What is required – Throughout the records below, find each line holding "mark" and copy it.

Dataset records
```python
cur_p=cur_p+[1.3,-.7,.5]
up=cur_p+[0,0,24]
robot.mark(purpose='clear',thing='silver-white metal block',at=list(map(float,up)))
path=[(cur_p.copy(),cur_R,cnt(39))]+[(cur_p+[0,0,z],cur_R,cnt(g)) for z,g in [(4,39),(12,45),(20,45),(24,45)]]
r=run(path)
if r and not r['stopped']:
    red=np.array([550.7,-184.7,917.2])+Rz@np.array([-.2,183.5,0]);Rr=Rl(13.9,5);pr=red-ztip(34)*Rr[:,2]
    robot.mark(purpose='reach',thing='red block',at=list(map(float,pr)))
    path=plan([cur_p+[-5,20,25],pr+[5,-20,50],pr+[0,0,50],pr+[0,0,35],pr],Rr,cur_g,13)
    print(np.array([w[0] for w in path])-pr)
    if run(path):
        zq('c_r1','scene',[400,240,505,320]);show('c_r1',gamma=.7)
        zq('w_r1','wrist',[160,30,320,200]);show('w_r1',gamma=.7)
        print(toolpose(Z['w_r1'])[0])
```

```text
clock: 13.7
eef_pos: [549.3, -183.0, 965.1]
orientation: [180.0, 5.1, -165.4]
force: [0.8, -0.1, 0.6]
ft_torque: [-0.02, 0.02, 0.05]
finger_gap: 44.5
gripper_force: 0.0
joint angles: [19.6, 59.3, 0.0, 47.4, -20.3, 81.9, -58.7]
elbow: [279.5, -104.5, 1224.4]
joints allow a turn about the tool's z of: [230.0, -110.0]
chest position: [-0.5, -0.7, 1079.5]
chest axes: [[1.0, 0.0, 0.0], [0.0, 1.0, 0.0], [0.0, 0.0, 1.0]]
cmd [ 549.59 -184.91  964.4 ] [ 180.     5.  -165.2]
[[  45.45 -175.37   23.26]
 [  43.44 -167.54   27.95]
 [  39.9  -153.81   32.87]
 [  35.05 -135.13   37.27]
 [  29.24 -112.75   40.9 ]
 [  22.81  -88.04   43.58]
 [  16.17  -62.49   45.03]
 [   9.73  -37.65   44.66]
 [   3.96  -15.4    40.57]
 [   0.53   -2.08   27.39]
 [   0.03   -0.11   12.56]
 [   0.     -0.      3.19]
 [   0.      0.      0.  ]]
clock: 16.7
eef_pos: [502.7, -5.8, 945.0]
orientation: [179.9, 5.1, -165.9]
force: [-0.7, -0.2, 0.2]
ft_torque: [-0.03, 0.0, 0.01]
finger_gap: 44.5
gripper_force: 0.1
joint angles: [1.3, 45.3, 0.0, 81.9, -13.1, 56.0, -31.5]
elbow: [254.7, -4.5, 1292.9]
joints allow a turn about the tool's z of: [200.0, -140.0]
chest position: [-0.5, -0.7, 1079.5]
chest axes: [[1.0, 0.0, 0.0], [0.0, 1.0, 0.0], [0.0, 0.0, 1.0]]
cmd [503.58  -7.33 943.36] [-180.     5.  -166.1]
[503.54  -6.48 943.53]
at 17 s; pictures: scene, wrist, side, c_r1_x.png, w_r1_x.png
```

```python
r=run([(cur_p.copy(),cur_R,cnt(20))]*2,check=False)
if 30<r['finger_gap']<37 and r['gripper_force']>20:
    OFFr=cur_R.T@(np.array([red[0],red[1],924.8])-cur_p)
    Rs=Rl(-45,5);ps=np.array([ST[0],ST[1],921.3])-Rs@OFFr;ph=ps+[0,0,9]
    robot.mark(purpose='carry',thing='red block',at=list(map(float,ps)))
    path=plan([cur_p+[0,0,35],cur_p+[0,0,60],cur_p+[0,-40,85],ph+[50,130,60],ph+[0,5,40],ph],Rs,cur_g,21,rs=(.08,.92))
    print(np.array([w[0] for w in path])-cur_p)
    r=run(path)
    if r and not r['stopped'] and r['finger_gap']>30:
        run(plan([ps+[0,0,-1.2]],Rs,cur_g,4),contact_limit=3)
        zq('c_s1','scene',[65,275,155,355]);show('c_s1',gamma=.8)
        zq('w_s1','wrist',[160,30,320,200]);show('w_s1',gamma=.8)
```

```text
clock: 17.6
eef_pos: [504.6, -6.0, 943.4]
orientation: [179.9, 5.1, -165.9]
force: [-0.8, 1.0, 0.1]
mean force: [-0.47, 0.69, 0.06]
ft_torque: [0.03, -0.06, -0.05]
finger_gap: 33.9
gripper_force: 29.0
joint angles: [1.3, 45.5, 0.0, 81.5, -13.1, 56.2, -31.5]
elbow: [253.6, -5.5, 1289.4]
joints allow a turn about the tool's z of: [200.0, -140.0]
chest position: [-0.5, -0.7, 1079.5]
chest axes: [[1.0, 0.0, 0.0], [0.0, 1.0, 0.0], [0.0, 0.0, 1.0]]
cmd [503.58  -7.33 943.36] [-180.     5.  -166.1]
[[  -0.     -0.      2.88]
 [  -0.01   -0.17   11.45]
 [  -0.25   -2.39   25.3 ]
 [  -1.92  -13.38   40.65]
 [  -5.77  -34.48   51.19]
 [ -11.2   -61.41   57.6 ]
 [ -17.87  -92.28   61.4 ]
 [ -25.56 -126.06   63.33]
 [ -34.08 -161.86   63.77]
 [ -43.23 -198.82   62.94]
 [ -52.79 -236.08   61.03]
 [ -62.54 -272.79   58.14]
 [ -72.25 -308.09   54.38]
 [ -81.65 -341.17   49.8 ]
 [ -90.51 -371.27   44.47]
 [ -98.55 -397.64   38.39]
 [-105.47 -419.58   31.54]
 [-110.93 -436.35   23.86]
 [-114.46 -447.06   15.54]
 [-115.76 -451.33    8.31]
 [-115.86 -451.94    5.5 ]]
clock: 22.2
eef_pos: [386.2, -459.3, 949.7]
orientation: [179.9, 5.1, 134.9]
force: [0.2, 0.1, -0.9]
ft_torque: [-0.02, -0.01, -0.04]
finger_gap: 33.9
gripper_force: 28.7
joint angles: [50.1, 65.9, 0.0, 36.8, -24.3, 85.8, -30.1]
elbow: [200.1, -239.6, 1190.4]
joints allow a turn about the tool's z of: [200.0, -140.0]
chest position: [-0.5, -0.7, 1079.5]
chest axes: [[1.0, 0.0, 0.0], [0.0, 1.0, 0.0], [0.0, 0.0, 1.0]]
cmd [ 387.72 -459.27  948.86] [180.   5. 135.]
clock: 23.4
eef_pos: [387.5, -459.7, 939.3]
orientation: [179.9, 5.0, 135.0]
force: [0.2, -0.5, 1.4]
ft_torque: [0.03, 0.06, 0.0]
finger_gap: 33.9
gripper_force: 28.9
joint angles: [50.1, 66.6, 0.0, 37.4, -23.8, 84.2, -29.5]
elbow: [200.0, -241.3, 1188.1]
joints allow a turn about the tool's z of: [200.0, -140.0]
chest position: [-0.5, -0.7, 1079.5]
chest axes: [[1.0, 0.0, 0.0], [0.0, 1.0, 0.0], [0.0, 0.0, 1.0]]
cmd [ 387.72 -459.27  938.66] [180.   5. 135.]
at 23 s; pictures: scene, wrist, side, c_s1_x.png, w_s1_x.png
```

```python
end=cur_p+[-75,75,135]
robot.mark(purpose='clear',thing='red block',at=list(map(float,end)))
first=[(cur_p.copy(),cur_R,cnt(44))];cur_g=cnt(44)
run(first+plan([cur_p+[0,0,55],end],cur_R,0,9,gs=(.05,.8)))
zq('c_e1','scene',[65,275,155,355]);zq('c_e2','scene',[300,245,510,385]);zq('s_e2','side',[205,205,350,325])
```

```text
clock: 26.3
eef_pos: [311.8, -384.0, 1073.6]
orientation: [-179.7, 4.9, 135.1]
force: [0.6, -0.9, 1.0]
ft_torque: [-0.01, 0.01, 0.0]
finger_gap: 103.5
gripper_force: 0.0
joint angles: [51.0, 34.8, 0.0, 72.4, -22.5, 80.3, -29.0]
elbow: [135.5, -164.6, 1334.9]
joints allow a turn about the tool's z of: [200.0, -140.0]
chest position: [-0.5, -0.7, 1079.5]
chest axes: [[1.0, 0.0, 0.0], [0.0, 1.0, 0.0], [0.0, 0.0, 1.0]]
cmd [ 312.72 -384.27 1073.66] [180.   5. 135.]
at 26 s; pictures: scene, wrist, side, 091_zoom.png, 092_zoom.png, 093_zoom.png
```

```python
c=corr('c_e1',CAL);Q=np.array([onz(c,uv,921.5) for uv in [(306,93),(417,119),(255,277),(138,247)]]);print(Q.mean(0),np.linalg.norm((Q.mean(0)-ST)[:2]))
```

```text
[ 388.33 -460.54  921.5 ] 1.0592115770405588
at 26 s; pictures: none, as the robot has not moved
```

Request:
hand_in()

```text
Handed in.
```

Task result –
robot.mark(purpose='clear',thing='silver-white metal block',at=list(map(float,up)))
    robot.mark(purpose='reach',thing='red block',at=list(map(float,pr)))
    robot.mark(purpose='carry',thing='red block',at=list(map(float,ps)))
robot.mark(purpose='clear',thing='red block',at=list(map(float,end)))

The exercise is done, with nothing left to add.